Alia College is an independent co-educational alternative secondary school located in Hawthorn East, Melbourne, Victoria, Australia. The school is built around values of tolerance, creativity, self-expression, respect and responsibility. Advertising itself as a "non rule-based school", Alia College does not have a school uniform, allows its students to leave the school premises and does not impose any formal punishments such as detentions. Despite this unorthodox approach, however, Alia teaches a standard curriculum, with Latin being a compulsory subject (7–9).

==History==
Alia College was started in 1999, by Bob Morgan, an educator with over 40 years of teaching experience.
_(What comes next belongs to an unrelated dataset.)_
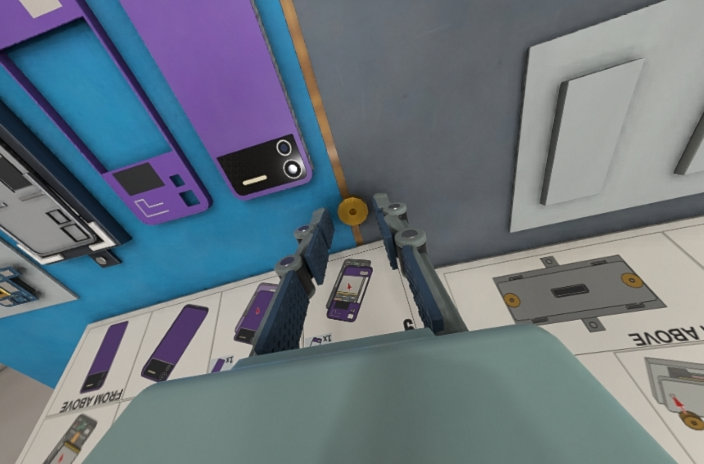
In an effort to create an environment different from those of mainstream schools, Bob, together with like-minded educators, sought to create a school with positive effects on stress levels and academic performance and gave students "a real voice."
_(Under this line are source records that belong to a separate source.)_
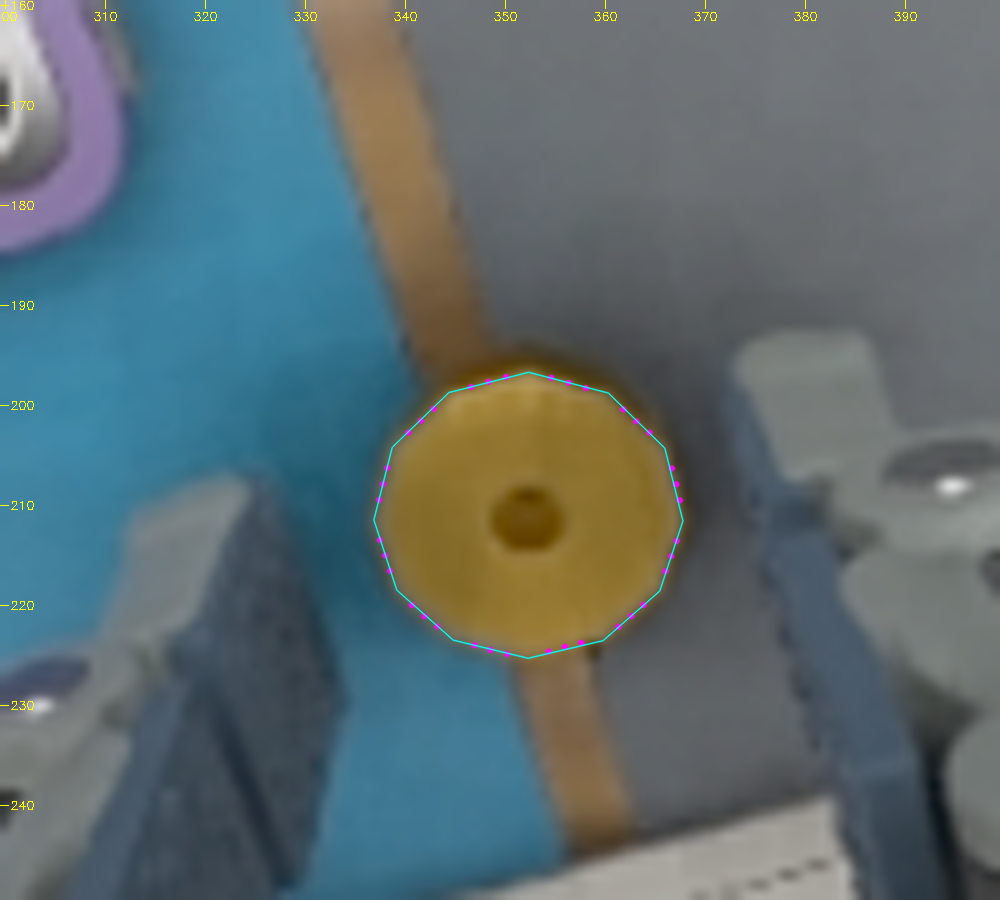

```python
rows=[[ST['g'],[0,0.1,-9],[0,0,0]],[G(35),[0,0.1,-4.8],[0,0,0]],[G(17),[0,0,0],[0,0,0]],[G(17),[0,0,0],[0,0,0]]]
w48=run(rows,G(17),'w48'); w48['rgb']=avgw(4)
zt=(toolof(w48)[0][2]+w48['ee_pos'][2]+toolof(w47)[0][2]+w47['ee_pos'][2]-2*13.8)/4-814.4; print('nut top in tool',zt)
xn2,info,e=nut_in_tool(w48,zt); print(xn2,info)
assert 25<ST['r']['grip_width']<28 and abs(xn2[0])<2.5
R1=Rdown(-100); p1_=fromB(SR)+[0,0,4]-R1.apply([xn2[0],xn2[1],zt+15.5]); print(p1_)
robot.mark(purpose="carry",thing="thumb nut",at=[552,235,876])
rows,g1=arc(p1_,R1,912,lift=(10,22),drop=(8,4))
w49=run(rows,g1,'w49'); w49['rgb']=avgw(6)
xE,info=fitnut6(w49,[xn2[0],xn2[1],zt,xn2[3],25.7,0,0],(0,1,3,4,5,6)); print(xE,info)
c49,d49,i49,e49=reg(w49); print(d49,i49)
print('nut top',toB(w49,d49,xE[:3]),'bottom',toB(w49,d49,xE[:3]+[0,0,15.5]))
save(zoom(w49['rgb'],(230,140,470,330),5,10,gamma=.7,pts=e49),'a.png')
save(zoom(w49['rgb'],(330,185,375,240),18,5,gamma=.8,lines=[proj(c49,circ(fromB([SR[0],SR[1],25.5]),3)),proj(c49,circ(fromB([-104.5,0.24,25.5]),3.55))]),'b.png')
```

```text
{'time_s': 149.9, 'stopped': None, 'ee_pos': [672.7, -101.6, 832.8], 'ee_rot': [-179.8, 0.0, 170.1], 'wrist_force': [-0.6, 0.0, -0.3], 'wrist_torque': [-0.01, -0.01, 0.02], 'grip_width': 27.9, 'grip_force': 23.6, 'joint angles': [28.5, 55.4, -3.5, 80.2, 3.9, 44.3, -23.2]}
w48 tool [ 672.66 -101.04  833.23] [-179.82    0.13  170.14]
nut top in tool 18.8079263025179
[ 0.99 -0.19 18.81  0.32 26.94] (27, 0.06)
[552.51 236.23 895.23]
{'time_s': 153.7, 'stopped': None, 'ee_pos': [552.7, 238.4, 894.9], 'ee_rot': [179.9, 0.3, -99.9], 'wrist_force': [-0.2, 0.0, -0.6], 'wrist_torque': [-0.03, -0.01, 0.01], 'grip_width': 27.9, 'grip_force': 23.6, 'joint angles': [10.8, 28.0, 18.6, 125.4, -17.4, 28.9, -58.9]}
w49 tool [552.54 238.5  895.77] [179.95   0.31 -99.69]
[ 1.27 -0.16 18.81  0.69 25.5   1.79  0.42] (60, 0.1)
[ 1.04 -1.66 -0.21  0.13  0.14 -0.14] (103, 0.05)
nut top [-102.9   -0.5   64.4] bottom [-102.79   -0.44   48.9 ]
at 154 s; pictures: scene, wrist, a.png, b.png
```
In 2013, Alia College was in the top five schools by Year 9 NAPLAN results in the Reading, Spelling, and Grammar and Punctuation categories.

== About ==
The name "Alia" was suggested by a parent, because of the school's Latin program. It comes from the Latin phrase "inter alia", meaning "among other (things)".

In 2006, Alia College moved into the historic Kawarau building, an italianate mansion built in 1893 for Robert Robinson and extended in the early 1900s by merchant and philanthropist Frederick Cato. It then bought the site in 2015, hosting a ceremony to celebrate

Alia College provides the same curriculum as mainstream schools, but differs in its approach to delivery in many ways. These include teachers being on a first-name basis with students, no bells, no school uniform, a lack of a rigid punishment system, and emphasis on respect.

== Student body ==
Alia College has a small student body, with fewer than 100 students. Though the school is not specially set up for students with learning difficulties, those students are welcome at Alia College.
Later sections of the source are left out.